As of December 31, 2008, the Company’s cash and cash equivalents (including restricted cash and short-term investments) amounted to $7.6 billion as compared to $6.0 billion at September 30, 2008. Net debt at December 31, 2008, which includes long-term debt, net of current portion, plus our payable to banks and current portion of long-term debt, less cash and cash equivalents, restricted cash and short-term investments, was $26.5 billion (versus $32.5 billion as at September 30, 2008). Gearing15 at December 31, 2008 was 45% as compared to 49% at September 30, 2008, and net debt to EBITDA ratio (based on full-year 2008 EBITDA) was lower at 1.1x as compared to 1.2x16 at September 30, 2008. Net debt has decreased primarily due to the increase in operating cash flow, unwinding of hedges and proceeds from disposals. In addition, the Company’s share buy-back program was essentially completed by the end of the third quarter and M&A outlays were substantially reduced. Operating working capital (defined as inventory plus receivables less payables) as at December 31, 2008 decreased to $21.0 billion as compared to $26.5 billion as at September 30, 2008, due to reduction of accounts receivables and inventory, partly offset by accounts payable reduction, and foreign exchange movements. Rotation days17 increased from 82 to 96 days.

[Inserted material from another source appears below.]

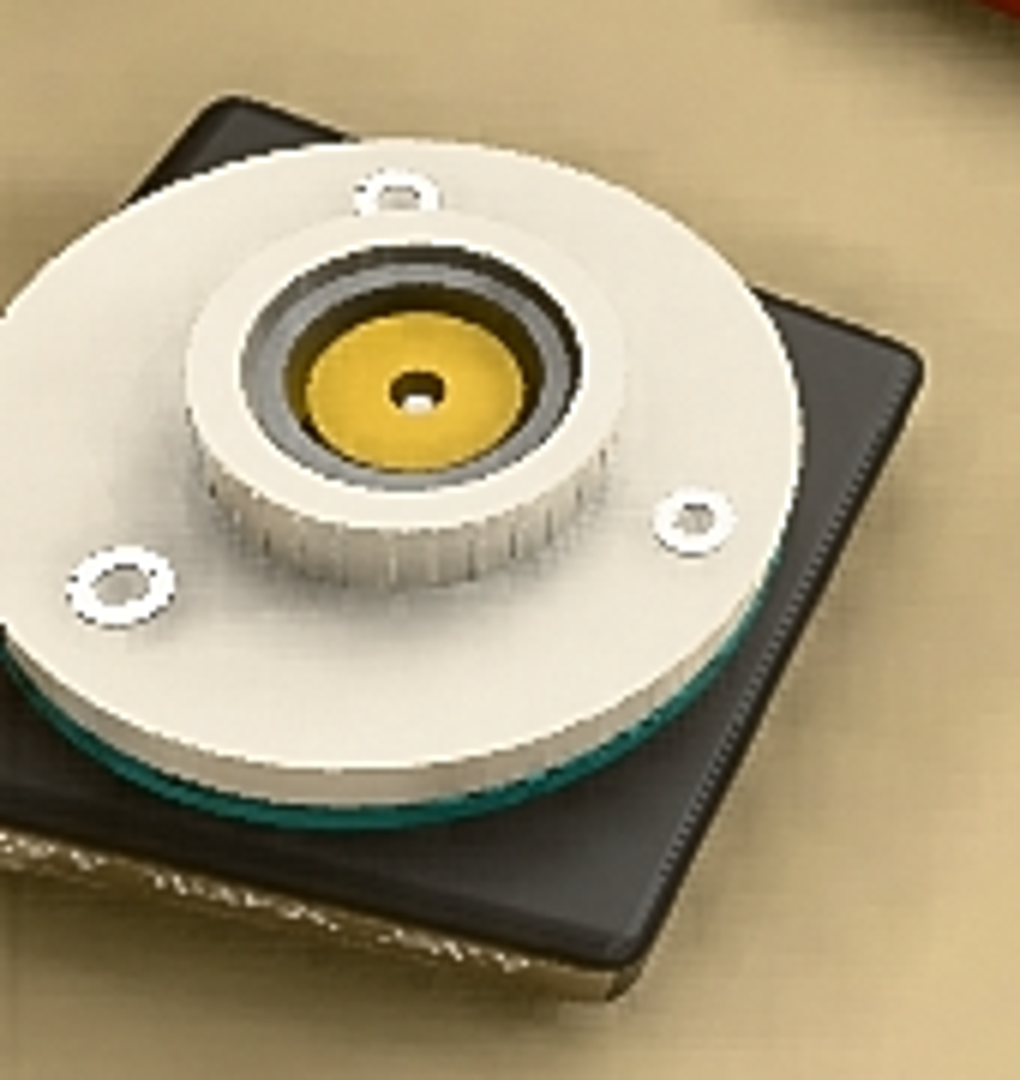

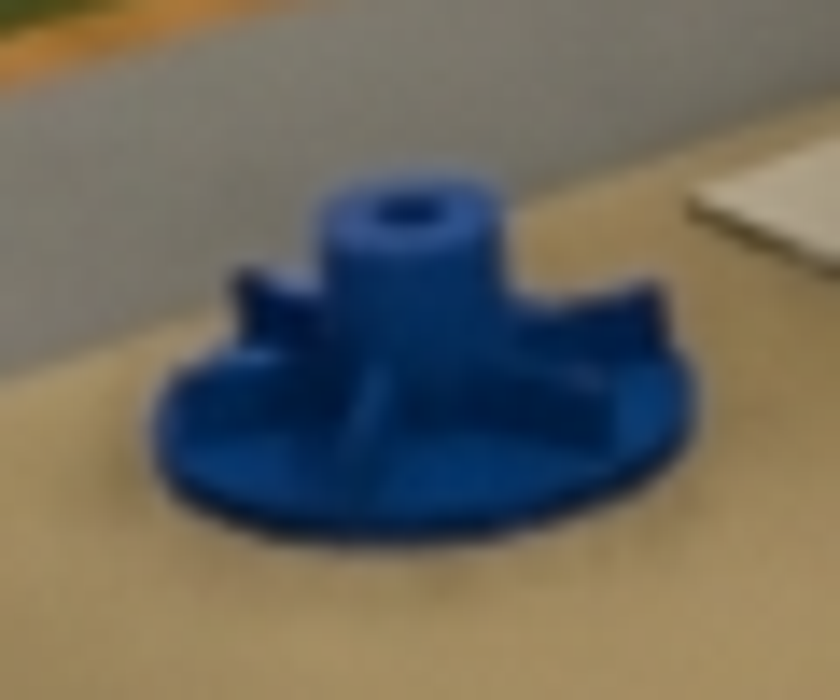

The Company had total liquidity of $13.4 billion as at December 31, 2008 (as compared with $12.0 billion as at September 30, 2008) consisting of cash and cash equivalents (including restricted cash and short-term investments) of $7.6 billion and $5.8 billion available to be drawn under existing bank lines as at December 31, 2008.
On February 10, 2009, ArcelorMittal secured in principle refinancing commitments from banks for two Forward Start18 facilities totalling $4.8 billion (of which $3.2 billion corresponds to currently unused credit lines and $1.6 billion of indebtedness), subject to certain conditions. Maturing of new facilities will be 2012.
Annual dividend reduced to 0.75 $/share during 2009 due to exceptional global economic conditions
Considering the exceptional global economic conditions, ArcelorMittal’s Board of Directors recommends reducing the quarterly dividend payment to $0.1875 in 2009. The new quarterly dividend payments would take place on March 16, 2009 (an interim dividend), June 15, 2009, September 14, 2009 and December 14, 2009.
Once market conditions have normalised, the Board intends to review the dividend policy
2008 Dividend and share buy-backs
During 2008, the Company returned $7.0 billion to shareholders, consisting of $2.6 billion in cash dividends (including $0.5 billion paid to minority shareholders of operating subsidiaries) and $4.4 billion in share buy-backs.
Management gains plan
In September, 2008, the Company announced a Management Gains plan targeting cost reductions of $5 billion over the next 5 years. The Company currently targets to achieve $2 billion fixed cost savings including selling, general and administrative costs by end of 2009.